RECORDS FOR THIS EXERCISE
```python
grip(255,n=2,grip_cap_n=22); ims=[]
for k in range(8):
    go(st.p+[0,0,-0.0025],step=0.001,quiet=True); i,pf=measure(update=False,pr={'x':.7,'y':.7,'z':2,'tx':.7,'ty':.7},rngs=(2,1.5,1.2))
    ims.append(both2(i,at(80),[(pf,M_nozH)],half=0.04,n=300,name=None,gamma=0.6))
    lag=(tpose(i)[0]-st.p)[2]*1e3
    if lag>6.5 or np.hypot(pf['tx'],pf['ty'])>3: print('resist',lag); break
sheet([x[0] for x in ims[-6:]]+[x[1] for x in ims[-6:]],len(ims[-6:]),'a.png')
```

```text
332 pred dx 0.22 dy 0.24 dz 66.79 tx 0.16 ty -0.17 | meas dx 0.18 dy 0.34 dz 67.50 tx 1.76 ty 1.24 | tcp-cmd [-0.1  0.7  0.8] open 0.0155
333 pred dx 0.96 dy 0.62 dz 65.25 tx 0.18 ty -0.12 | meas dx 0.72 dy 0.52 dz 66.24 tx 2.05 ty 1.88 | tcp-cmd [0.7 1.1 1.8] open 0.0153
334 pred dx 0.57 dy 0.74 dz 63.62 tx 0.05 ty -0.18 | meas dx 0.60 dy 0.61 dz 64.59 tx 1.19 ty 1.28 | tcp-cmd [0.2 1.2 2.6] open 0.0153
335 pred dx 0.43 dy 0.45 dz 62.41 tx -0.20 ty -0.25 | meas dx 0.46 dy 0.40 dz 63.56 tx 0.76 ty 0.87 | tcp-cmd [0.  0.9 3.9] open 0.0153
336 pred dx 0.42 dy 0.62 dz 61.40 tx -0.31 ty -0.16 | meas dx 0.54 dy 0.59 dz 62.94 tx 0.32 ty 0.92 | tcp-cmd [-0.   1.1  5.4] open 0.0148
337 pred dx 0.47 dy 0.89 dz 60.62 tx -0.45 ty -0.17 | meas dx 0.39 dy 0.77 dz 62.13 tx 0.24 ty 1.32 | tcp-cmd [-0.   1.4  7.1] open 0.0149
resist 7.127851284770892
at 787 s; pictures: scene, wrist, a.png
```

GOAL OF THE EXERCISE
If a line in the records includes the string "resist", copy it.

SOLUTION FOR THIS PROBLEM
    if lag>6.5 or np.hypot(pf['tx'],pf['ty'])>3: print('resist',lag); break
resist 7.127851284770892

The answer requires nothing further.